This paper uses the Transkribus platform as a case study, focusing on the development,
application and impact of HTR technology. It demonstrates that HTR has the capacity to
make a significant contribution to the archival mission by making it easier for anyone to
read, transcribe, process and mine historical documents. It shows that the technology fits
neatly into the archival workflow, making direct use of growing repositories of digitised
images of historical texts. By providing examples of institutions and researchers who are
generating new resources with Transkribus, the paper shows how HTR can extend the
existing research infrastructure of the archives, libraries and humanities domain. Looking to
the future, this paper argues that this form of machine learning has the potential to change
the nature and scope of historical research. Finally, it suggests that a cooperative approach
from the archives, library and humanities community is the best way to support and sustain
the benefits of the technology offered through Transkribus.

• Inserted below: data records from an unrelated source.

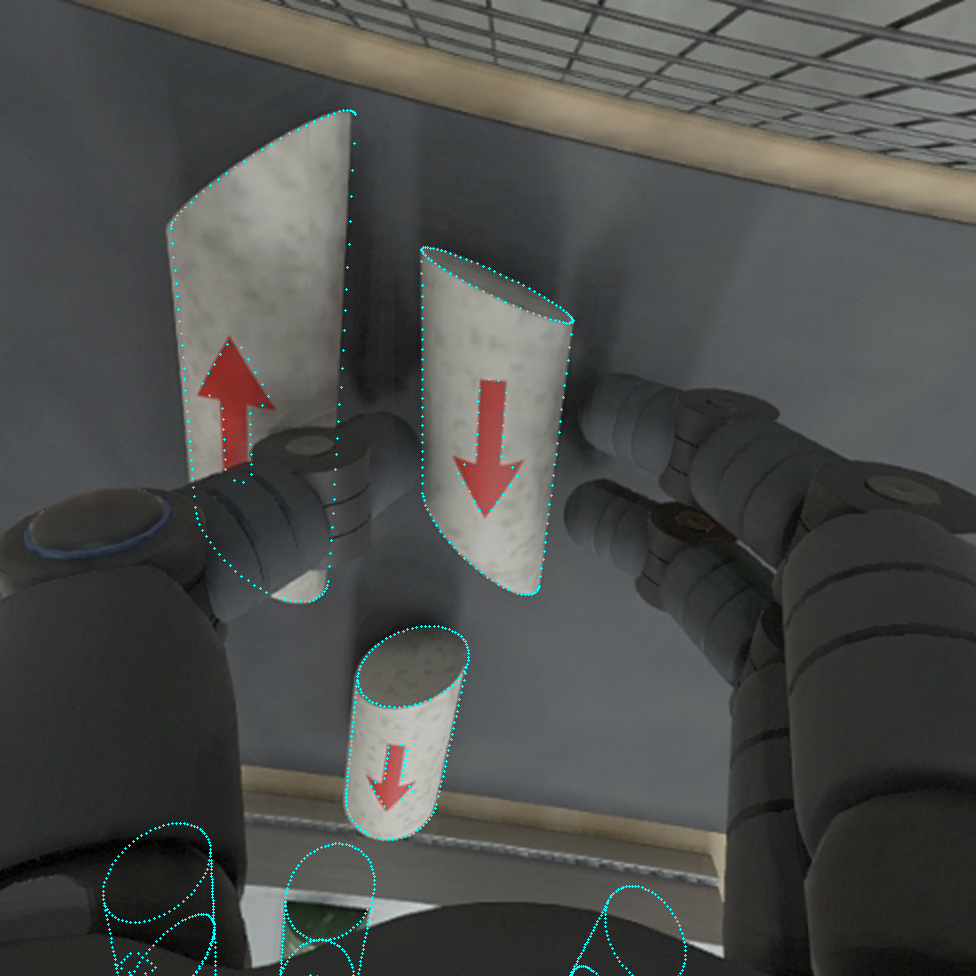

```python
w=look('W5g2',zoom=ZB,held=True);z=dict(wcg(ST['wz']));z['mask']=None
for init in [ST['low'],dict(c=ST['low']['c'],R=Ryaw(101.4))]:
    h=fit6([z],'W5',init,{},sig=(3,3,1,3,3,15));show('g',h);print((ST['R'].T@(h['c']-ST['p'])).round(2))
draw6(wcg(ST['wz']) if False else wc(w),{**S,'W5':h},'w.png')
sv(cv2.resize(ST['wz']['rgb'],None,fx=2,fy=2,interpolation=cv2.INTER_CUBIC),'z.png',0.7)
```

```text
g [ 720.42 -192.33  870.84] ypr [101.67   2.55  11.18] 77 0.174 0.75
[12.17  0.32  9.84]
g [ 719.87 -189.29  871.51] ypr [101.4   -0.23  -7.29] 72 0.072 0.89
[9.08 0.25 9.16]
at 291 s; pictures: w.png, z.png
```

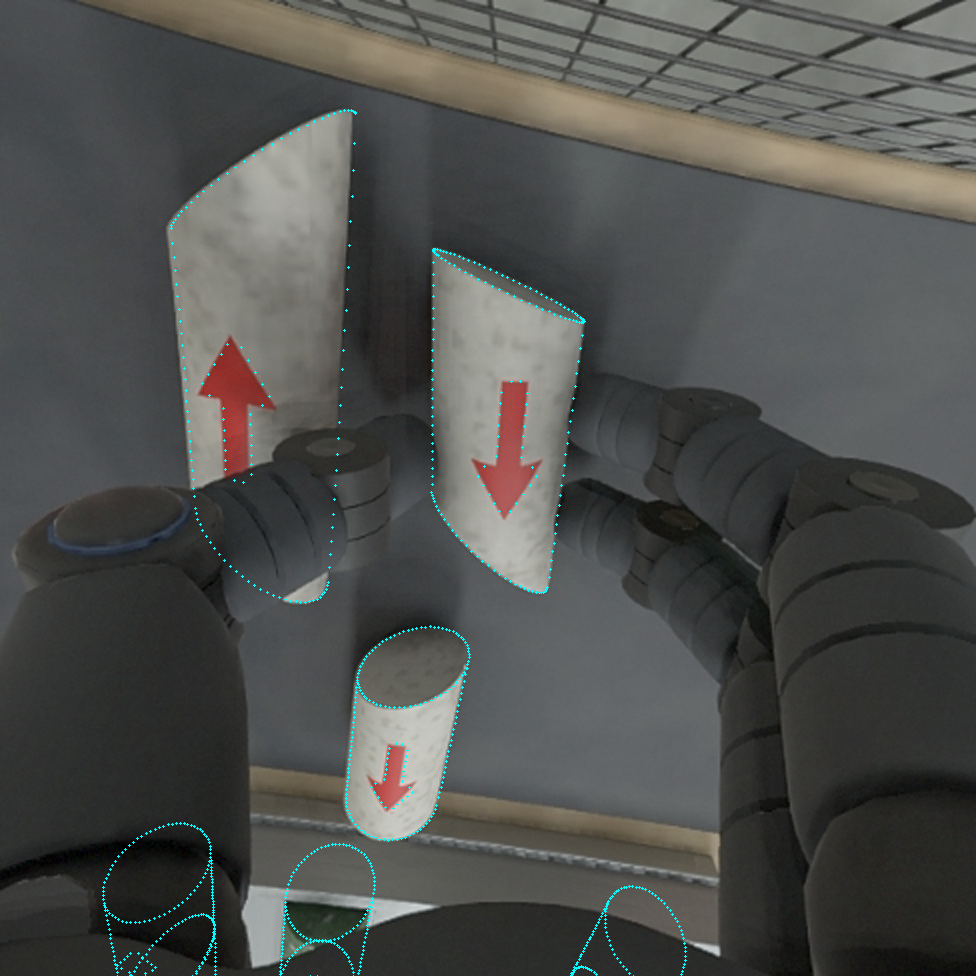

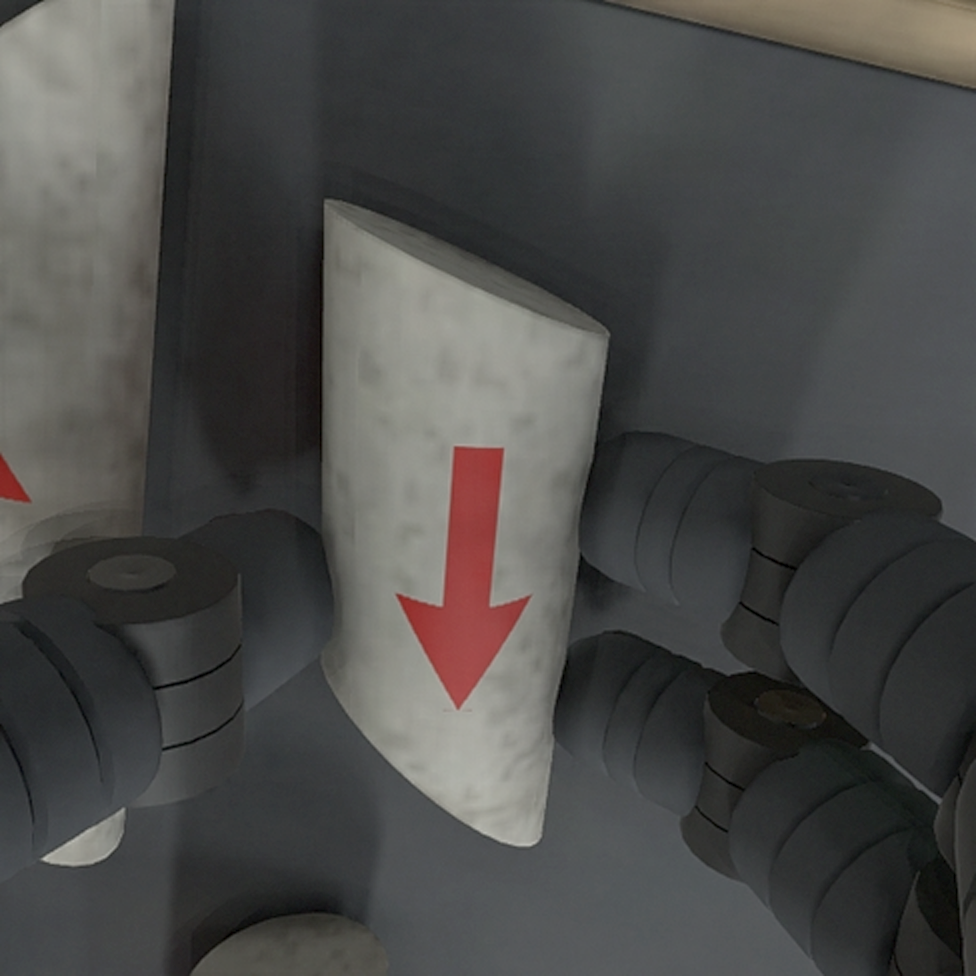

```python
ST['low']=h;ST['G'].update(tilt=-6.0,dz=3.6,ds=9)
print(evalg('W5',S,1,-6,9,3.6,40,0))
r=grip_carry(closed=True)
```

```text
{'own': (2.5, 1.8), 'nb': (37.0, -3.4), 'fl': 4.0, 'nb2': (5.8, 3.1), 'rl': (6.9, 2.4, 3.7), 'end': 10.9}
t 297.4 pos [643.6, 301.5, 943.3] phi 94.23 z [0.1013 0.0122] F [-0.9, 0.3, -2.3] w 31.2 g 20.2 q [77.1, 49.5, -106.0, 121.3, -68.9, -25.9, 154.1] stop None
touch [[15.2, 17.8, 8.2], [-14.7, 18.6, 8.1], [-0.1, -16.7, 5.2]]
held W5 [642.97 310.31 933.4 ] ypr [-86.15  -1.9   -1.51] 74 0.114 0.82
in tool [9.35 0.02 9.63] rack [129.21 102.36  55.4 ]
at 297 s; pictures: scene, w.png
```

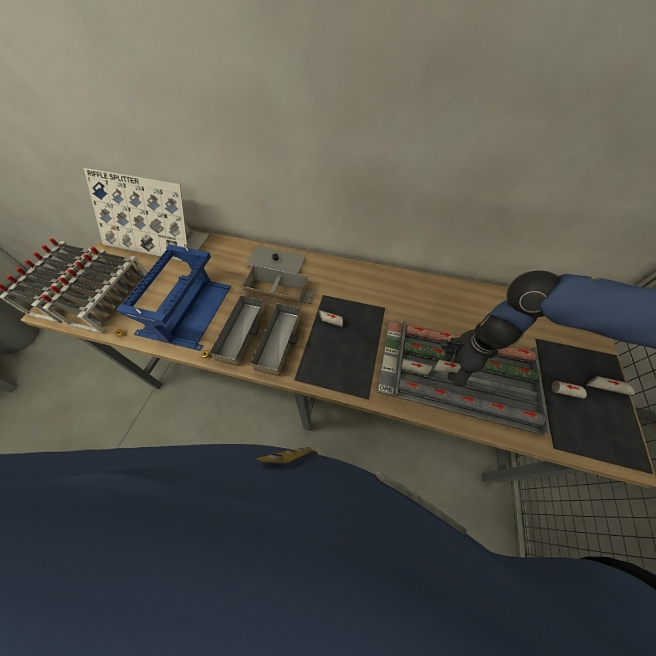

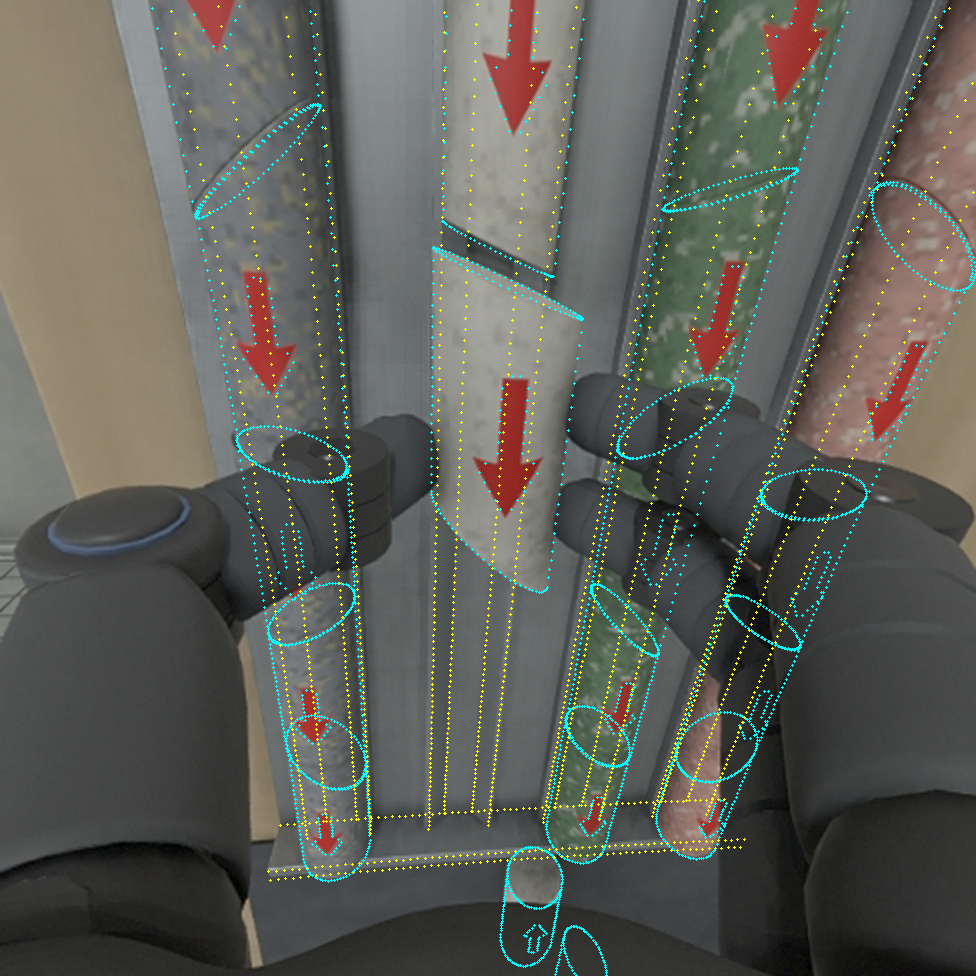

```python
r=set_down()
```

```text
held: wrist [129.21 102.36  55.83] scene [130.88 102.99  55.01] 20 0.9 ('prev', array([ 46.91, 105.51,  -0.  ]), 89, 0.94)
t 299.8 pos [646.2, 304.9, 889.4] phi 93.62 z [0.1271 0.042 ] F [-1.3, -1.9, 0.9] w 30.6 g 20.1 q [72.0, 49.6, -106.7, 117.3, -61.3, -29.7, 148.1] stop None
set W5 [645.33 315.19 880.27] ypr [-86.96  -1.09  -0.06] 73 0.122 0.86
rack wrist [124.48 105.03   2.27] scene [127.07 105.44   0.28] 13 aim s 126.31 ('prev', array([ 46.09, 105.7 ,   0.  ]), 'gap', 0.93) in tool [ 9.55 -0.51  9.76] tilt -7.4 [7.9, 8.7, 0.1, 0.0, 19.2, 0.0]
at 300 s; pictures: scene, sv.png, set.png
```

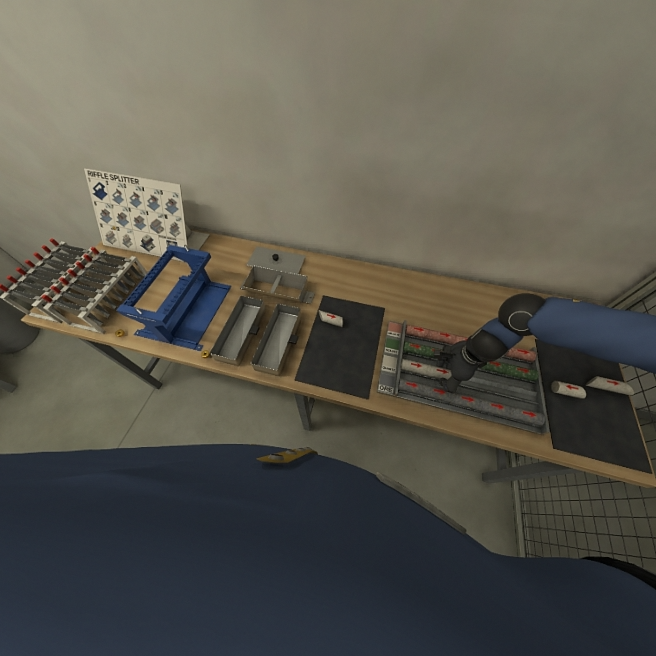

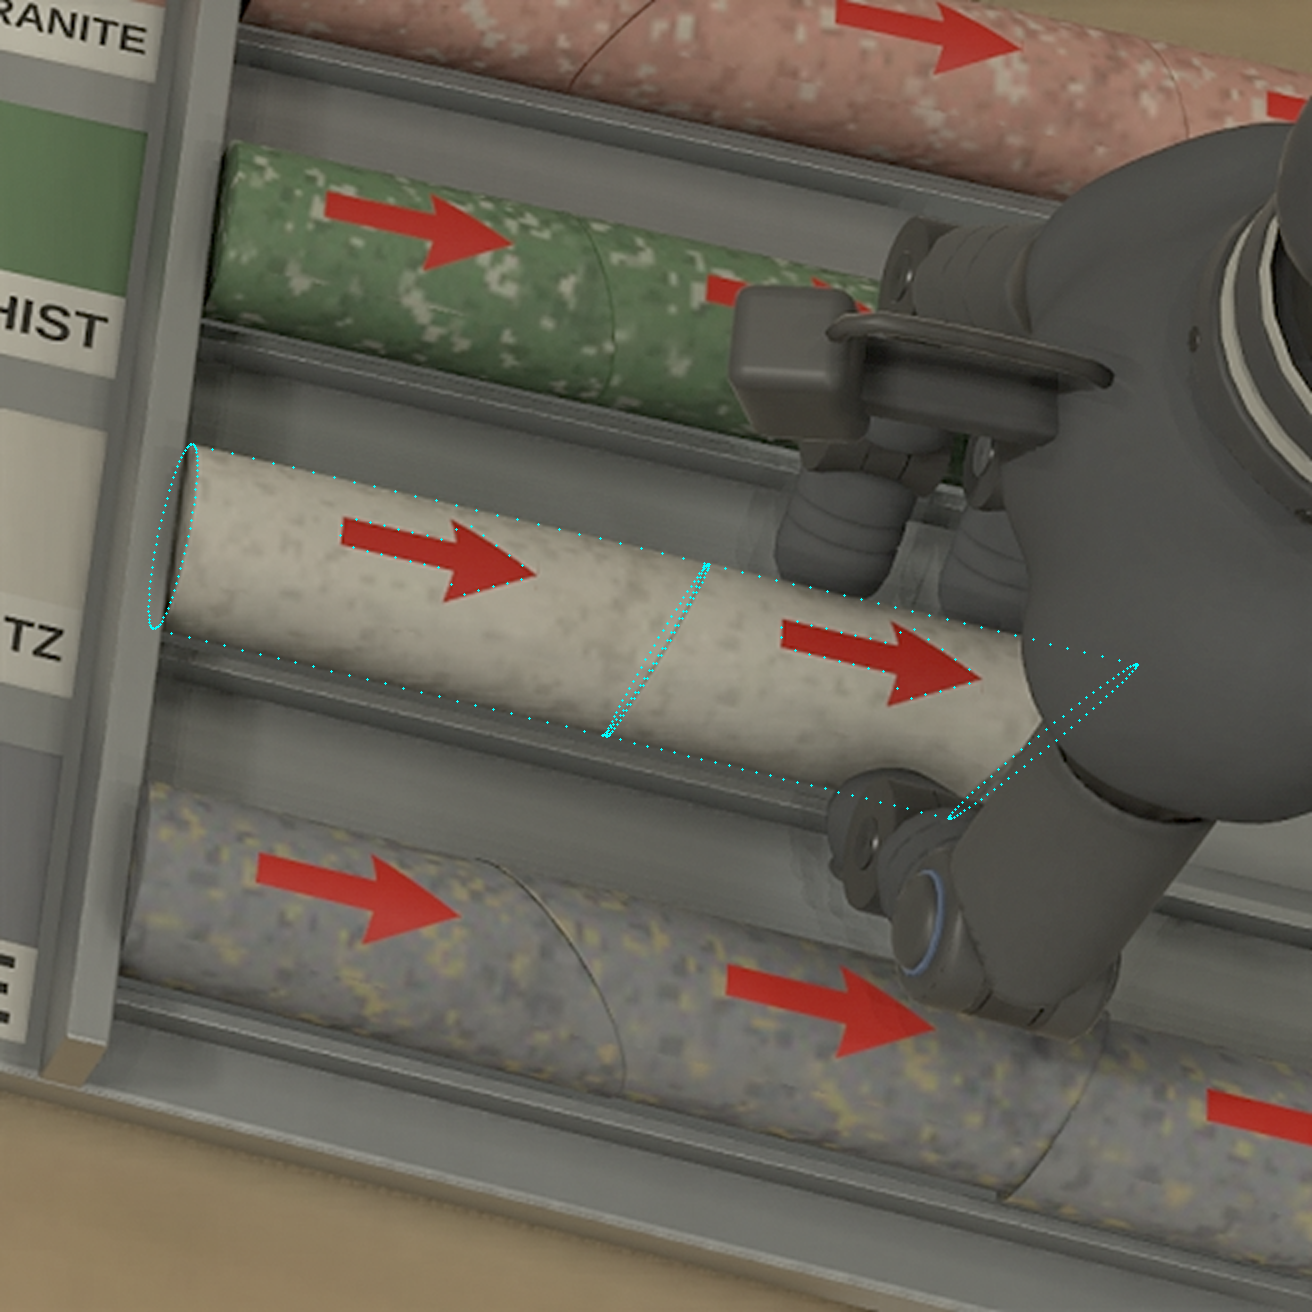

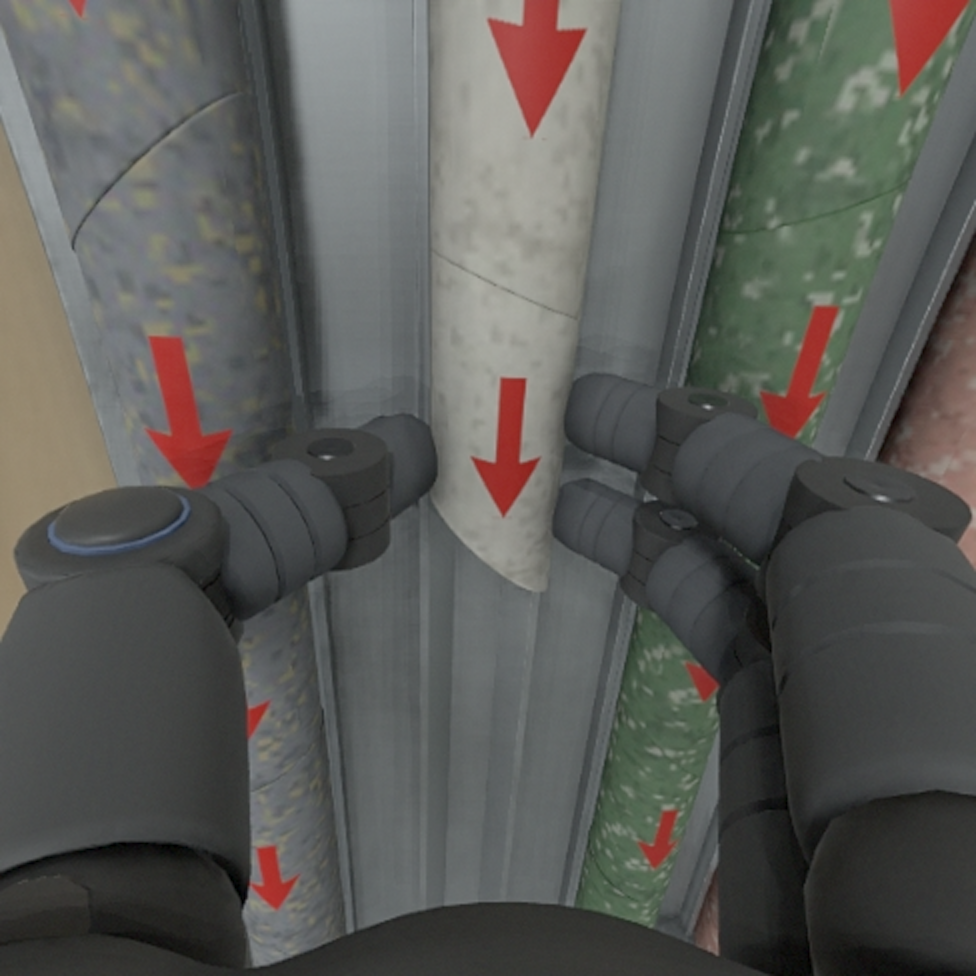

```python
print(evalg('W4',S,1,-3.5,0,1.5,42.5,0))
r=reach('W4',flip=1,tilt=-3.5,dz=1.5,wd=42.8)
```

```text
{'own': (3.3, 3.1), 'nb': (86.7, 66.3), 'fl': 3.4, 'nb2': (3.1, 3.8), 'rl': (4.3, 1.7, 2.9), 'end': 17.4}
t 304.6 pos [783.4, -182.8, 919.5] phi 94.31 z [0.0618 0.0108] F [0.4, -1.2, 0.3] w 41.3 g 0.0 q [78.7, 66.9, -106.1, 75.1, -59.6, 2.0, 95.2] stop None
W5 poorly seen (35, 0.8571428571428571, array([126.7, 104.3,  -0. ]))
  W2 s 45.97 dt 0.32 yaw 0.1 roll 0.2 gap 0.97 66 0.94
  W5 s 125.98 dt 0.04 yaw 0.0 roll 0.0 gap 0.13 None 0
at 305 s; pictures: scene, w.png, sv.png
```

Handwritten text recognition an overview
HTR is an active research area in the computational sciences, dating back to the mid-
twentieth century (Dimond, 1957). HTR was originally closely aligned to the development of
optical character recognition (OCR) technology, where scanned images of printed text are
converted into machine-encoded text, generally by comparing individual characters with
existing templates (Govindan and Shivaprasad, 1990; Schantz, 1982; Ul-Hasan et al., 2016).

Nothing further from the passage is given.